God just called me (from his BlueTooth BTW).  He asked me to remind you that HE created us all and all of our differences.  He knew us before we were born.  He created the man who invented the cell phone and the wireless headset.  He created all the techno geeks and yuppies.  By hating them he said and I quote "you are hating ME."  The earth rumbled a bit when he said it.  I think he meant it.  

Oh yeah, he also said lighten up.  You are supposed to work for Him, not vice versa.





And they whine about ME bringing religion into everything.

Weak, dude.

If you can't see the sarcasm / satire, get a life.




Gee, I thought my post was loaded with sarcasm.  Hmmpphh, guess I was wrong.
Link Posted: 1/25/2006 1:34:37 PM EDT
[#46]
I've seen them on people before, but please tell me how the hell you dial the number cause I did not see any buttons on the damn thing?

They do look pretty trekk-ish...
Link Posted: 1/25/2006 1:36:06 PM EDT
[#47]

Quoted:

Quoted:
One thing I cannot stand and will NEVER do is: Wear my damn cell phone on a belt clip on my pants. I freaking hate that crap.  Put it in your pocket.

Some are too large to keep in your pocket, especially the PDA/phones like Blackberry's.

Kharn



That's true.  I wear my cellphone on my belt because I need the pocket space for my J-frame and reloads.
Link Posted: 1/25/2006 1:44:00 PM EDT
[#48]

Quoted:

Quoted:

Quoted:

Garandman,

God just called me (from his BlueTooth BTW).  He asked me to remind you that HE created us all and all of our differences.  He knew us before we were born.  He created the man who invented the cell phone and the wireless headset.  He created all the techno geeks and yuppies.  By hating them he said and I quote "you are hating ME."  The earth rumbled a bit when he said it.  I think he meant it.  

Oh yeah, he also said lighten up.  You are supposed to work for Him, not vice versa.

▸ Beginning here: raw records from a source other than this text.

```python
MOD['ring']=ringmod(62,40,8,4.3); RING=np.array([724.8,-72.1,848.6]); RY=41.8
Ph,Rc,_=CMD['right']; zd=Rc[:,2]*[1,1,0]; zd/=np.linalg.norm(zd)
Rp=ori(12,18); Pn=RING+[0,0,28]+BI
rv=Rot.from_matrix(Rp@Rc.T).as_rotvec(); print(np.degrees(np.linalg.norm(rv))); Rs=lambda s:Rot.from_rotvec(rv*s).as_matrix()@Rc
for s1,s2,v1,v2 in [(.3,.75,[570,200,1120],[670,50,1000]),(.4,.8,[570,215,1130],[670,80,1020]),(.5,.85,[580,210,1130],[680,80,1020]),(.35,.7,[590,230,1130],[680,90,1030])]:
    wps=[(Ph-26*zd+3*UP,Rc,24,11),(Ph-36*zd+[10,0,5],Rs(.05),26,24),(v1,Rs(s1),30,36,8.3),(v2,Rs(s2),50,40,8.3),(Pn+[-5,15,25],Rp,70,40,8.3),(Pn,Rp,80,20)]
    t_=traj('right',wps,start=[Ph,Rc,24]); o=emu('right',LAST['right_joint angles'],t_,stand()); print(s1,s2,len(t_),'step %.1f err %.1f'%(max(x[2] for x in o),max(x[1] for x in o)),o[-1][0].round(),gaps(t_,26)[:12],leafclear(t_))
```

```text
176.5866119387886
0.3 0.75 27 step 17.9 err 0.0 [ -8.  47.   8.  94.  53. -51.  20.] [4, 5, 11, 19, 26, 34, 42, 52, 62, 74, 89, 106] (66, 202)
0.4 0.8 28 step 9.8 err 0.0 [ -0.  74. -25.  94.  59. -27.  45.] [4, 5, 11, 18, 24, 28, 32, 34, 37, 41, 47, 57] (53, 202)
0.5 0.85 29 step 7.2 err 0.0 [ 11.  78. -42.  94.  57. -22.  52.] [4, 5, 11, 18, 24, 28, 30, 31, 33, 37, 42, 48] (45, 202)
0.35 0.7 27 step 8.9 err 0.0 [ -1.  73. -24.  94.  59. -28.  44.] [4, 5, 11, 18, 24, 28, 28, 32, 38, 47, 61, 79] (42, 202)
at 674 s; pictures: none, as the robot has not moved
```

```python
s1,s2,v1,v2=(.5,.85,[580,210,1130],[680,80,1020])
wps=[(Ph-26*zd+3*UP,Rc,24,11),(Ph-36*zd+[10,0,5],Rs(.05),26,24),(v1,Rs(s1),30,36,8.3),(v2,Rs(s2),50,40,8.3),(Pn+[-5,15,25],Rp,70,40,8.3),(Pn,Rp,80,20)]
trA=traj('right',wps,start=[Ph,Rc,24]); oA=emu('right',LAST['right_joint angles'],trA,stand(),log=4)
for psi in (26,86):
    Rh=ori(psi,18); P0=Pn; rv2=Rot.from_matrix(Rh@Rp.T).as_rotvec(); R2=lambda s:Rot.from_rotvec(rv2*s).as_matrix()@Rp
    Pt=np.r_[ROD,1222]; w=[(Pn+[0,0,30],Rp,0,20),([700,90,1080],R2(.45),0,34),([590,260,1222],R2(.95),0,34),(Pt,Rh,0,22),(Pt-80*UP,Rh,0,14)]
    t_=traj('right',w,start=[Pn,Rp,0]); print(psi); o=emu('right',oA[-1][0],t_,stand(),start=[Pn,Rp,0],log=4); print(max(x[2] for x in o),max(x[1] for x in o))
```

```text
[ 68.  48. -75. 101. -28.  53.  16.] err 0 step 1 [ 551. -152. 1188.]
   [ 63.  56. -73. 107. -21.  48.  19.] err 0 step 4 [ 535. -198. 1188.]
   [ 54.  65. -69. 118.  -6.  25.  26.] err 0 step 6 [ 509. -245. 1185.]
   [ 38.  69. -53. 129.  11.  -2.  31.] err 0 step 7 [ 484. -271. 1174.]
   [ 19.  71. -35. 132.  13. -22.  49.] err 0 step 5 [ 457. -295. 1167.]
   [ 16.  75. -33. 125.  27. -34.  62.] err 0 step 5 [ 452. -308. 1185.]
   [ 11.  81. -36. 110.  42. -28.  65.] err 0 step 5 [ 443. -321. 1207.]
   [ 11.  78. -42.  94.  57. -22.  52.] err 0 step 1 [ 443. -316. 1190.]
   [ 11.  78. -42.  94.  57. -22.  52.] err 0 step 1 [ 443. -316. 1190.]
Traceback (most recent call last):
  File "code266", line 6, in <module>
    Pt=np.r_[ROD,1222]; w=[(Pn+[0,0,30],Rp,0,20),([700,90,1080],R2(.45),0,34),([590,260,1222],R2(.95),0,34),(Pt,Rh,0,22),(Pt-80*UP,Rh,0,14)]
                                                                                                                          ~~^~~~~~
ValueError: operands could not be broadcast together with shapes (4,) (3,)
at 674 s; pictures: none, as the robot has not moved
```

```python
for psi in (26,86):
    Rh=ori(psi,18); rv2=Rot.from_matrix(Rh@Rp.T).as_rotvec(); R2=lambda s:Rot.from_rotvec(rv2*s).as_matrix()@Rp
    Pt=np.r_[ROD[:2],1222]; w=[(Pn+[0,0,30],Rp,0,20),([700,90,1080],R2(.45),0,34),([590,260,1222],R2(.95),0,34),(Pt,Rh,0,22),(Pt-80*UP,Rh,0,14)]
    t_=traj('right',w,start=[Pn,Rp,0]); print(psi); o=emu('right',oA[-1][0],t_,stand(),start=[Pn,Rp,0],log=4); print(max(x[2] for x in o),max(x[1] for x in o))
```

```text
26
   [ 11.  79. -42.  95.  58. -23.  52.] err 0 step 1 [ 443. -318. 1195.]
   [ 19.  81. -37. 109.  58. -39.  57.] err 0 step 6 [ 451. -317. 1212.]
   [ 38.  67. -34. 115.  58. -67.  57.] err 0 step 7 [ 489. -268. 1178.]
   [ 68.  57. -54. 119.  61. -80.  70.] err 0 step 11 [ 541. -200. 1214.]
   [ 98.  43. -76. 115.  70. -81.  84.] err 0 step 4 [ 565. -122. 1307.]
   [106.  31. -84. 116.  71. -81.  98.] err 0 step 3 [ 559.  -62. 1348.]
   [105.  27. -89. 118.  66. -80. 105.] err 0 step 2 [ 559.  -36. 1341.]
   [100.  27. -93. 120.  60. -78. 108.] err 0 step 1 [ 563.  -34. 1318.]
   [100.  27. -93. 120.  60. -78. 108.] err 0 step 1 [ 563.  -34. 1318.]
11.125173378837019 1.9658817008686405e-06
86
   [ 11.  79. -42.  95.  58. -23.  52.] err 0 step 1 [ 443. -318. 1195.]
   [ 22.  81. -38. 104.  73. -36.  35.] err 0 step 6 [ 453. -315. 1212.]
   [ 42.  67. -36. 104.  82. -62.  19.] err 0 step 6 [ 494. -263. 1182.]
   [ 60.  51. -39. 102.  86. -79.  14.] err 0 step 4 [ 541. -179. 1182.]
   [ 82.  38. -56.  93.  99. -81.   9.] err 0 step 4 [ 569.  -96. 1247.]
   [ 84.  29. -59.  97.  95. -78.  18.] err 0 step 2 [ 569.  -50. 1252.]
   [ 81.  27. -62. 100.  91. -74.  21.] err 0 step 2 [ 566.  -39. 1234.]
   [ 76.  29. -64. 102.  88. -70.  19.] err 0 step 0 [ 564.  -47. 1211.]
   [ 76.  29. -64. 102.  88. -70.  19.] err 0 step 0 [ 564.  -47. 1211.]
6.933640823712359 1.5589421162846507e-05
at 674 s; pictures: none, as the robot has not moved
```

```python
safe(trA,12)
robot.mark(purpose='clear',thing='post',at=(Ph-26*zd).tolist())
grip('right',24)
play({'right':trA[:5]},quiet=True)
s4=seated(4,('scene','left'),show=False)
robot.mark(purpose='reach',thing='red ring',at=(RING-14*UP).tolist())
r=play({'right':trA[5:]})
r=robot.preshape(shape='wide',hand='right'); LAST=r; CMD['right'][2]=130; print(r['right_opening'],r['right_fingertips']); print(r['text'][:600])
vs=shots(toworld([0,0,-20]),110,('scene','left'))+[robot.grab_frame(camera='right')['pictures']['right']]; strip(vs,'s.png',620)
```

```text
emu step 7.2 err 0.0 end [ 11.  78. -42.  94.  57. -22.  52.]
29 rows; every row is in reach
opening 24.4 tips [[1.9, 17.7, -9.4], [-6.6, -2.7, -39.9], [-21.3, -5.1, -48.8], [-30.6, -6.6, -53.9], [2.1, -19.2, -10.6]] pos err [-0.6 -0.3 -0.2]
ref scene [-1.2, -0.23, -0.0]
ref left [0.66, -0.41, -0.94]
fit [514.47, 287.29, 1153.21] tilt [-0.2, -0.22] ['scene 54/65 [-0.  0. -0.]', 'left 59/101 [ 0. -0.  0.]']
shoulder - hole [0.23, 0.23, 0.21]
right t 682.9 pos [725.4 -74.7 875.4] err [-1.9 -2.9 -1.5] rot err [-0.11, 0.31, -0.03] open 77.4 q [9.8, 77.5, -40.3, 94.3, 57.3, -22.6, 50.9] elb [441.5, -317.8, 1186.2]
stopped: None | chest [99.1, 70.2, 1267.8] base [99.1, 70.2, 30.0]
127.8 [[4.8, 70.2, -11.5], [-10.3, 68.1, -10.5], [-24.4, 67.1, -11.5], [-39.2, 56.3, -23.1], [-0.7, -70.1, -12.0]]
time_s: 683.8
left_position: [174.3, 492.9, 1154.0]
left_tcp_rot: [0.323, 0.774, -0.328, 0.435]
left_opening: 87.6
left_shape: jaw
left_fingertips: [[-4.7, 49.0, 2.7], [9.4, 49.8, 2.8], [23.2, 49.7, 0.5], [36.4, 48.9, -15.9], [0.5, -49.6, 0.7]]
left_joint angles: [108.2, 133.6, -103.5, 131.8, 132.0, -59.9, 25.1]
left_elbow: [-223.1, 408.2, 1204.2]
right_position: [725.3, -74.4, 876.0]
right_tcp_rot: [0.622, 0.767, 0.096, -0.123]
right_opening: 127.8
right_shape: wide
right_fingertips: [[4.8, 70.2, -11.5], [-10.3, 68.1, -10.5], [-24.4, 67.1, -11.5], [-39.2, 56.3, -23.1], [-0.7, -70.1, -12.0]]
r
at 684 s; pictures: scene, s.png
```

And they whine about ME bringing religion into everything.

Weak, dude.

If you can't see the sarcasm / satire, get a life.




Gee, I thought my post was loaded with sarcasm.  Hmmpphh, guess I was wrong.



Being a Christian who takes his relationship with God seriously, when someone comes at me with "Yer not a good Chrsitian" there's scant little humor in that, for me.

SOrry if I missed it, but I'm predisposed NOT to see it.

Link Posted: 1/25/2006 1:50:02 PM EDT
[#49]

Quoted:
I've seen them on people before, but please tell me how the hell you dial the number cause I did not see any buttons on the damn thing?

They do look pretty trekk-ish...



One button. You push it and it asks for a command. You say 'name dial' to dial by name from the phonebook and say the name when prompted or 'number dial' and dictate the number. It is very effective.
Link Posted: 1/25/2006 1:51:17 PM EDT
[#50]

Quoted:

Quoted:
I've seen them on people before, but please tell me how the hell you dial the number cause I did not see any buttons on the damn thing?

They do look pretty trekk-ish...



One button. You push it and it asks for a command. You say 'name dial' to dial by name from the phonebook and say the name when prompted or 'number dial' and dictate the number. It is very effective   nerdy  





How do you get the names / numbers in there? Voice recognition?